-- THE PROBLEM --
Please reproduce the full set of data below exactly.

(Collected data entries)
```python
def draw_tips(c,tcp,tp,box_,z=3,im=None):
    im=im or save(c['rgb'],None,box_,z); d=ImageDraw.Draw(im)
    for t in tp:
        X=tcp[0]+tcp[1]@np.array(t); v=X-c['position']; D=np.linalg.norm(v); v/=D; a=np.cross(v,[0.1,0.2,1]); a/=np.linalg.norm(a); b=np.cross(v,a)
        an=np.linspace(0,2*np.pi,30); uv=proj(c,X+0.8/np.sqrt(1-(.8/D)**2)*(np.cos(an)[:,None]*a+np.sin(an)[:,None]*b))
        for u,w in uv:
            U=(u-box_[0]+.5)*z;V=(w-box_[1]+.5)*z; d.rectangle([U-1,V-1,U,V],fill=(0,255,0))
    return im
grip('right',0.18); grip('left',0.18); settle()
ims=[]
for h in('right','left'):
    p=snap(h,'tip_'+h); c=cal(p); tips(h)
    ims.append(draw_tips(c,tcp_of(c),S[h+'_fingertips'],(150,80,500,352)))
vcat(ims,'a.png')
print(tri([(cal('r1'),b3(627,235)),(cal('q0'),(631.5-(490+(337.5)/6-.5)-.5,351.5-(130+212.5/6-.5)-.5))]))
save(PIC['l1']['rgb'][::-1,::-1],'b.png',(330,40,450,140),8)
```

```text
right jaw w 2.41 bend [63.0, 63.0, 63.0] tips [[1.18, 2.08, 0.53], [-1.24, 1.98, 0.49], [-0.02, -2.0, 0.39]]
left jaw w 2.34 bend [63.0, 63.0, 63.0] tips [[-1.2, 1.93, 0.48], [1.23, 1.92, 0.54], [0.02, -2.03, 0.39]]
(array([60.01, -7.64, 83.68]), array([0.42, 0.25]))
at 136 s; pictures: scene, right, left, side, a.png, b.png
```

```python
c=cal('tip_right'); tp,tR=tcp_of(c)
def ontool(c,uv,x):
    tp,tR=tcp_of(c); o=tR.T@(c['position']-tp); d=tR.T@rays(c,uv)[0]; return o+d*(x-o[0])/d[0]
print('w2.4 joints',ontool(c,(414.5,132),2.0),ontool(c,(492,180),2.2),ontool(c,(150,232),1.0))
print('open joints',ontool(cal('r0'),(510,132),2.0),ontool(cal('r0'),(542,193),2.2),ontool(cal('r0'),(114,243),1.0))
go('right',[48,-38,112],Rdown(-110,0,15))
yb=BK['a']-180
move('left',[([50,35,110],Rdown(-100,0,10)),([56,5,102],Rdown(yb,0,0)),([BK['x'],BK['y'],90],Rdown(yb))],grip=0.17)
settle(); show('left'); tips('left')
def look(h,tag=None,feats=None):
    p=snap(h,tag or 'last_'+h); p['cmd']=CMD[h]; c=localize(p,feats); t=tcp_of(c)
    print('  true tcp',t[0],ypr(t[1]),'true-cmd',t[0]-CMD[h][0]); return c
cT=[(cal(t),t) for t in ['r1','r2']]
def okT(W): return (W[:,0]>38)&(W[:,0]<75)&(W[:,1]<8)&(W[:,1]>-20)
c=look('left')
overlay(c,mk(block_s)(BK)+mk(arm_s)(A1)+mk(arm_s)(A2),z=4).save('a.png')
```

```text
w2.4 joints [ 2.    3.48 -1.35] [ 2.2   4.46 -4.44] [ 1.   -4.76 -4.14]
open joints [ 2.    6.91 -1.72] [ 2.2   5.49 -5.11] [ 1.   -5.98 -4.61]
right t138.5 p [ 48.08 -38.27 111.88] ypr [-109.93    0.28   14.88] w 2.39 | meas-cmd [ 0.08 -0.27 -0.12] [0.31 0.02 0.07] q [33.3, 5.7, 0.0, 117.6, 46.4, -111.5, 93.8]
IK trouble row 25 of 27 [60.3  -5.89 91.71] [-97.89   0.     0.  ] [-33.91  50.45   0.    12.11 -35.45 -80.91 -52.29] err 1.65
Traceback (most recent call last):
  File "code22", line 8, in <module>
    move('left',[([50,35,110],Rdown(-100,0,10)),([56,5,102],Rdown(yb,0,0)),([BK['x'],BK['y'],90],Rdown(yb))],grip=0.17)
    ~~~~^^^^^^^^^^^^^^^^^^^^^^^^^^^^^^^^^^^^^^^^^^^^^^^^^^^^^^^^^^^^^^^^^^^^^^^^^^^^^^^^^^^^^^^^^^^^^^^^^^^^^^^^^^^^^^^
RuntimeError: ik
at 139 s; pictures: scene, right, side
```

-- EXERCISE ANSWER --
```python
def draw_tips(c,tcp,tp,box_,z=3,im=None):
    im=im or save(c['rgb'],None,box_,z); d=ImageDraw.Draw(im)
    for t in tp:
        X=tcp[0]+tcp[1]@np.array(t); v=X-c['position']; D=np.linalg.norm(v); v/=D; a=np.cross(v,[0.1,0.2,1]); a/=np.linalg.norm(a); b=np.cross(v,a)
        an=np.linspace(0,2*np.pi,30); uv=proj(c,X+0.8/np.sqrt(1-(.8/D)**2)*(np.cos(an)[:,None]*a+np.sin(an)[:,None]*b))
        for u,w in uv:
            U=(u-box_[0]+.5)*z;V=(w-box_[1]+.5)*z; d.rectangle([U-1,V-1,U,V],fill=(0,255,0))
    return im
grip('right',0.18); grip('left',0.18); settle()
ims=[]
for h in('right','left'):
    p=snap(h,'tip_'+h); c=cal(p); tips(h)
    ims.append(draw_tips(c,tcp_of(c),S[h+'_fingertips'],(150,80,500,352)))
vcat(ims,'a.png')
print(tri([(cal('r1'),b3(627,235)),(cal('q0'),(631.5-(490+(337.5)/6-.5)-.5,351.5-(130+212.5/6-.5)-.5))]))
save(PIC['l1']['rgb'][::-1,::-1],'b.png',(330,40,450,140),8)
```

```text
right jaw w 2.41 bend [63.0, 63.0, 63.0] tips [[1.18, 2.08, 0.53], [-1.24, 1.98, 0.49], [-0.02, -2.0, 0.39]]
left jaw w 2.34 bend [63.0, 63.0, 63.0] tips [[-1.2, 1.93, 0.48], [1.23, 1.92, 0.54], [0.02, -2.03, 0.39]]
(array([60.01, -7.64, 83.68]), array([0.42, 0.25]))
at 136 s; pictures: scene, right, left, side, a.png, b.png
```

```python
c=cal('tip_right'); tp,tR=tcp_of(c)
def ontool(c,uv,x):
    tp,tR=tcp_of(c); o=tR.T@(c['position']-tp); d=tR.T@rays(c,uv)[0]; return o+d*(x-o[0])/d[0]
print('w2.4 joints',ontool(c,(414.5,132),2.0),ontool(c,(492,180),2.2),ontool(c,(150,232),1.0))
print('open joints',ontool(cal('r0'),(510,132),2.0),ontool(cal('r0'),(542,193),2.2),ontool(cal('r0'),(114,243),1.0))
go('right',[48,-38,112],Rdown(-110,0,15))
yb=BK['a']-180
move('left',[([50,35,110],Rdown(-100,0,10)),([56,5,102],Rdown(yb,0,0)),([BK['x'],BK['y'],90],Rdown(yb))],grip=0.17)
settle(); show('left'); tips('left')
def look(h,tag=None,feats=None):
    p=snap(h,tag or 'last_'+h); p['cmd']=CMD[h]; c=localize(p,feats); t=tcp_of(c)
    print('  true tcp',t[0],ypr(t[1]),'true-cmd',t[0]-CMD[h][0]); return c
cT=[(cal(t),t) for t in ['r1','r2']]
def okT(W): return (W[:,0]>38)&(W[:,0]<75)&(W[:,1]<8)&(W[:,1]>-20)
c=look('left')
overlay(c,mk(block_s)(BK)+mk(arm_s)(A1)+mk(arm_s)(A2),z=4).save('a.png')
```

```text
w2.4 joints [ 2.    3.48 -1.35] [ 2.2   4.46 -4.44] [ 1.   -4.76 -4.14]
open joints [ 2.    6.91 -1.72] [ 2.2   5.49 -5.11] [ 1.   -5.98 -4.61]
right t138.5 p [ 48.08 -38.27 111.88] ypr [-109.93    0.28   14.88] w 2.39 | meas-cmd [ 0.08 -0.27 -0.12] [0.31 0.02 0.07] q [33.3, 5.7, 0.0, 117.6, 46.4, -111.5, 93.8]
IK trouble row 25 of 27 [60.3  -5.89 91.71] [-97.89   0.     0.  ] [-33.91  50.45   0.    12.11 -35.45 -80.91 -52.29] err 1.65
Traceback (most recent call last):
  File "code22", line 8, in <module>
    move('left',[([50,35,110],Rdown(-100,0,10)),([56,5,102],Rdown(yb,0,0)),([BK['x'],BK['y'],90],Rdown(yb))],grip=0.17)
    ~~~~^^^^^^^^^^^^^^^^^^^^^^^^^^^^^^^^^^^^^^^^^^^^^^^^^^^^^^^^^^^^^^^^^^^^^^^^^^^^^^^^^^^^^^^^^^^^^^^^^^^^^^^^^^^^^^^
RuntimeError: ik
at 139 s; pictures: scene, right, side
```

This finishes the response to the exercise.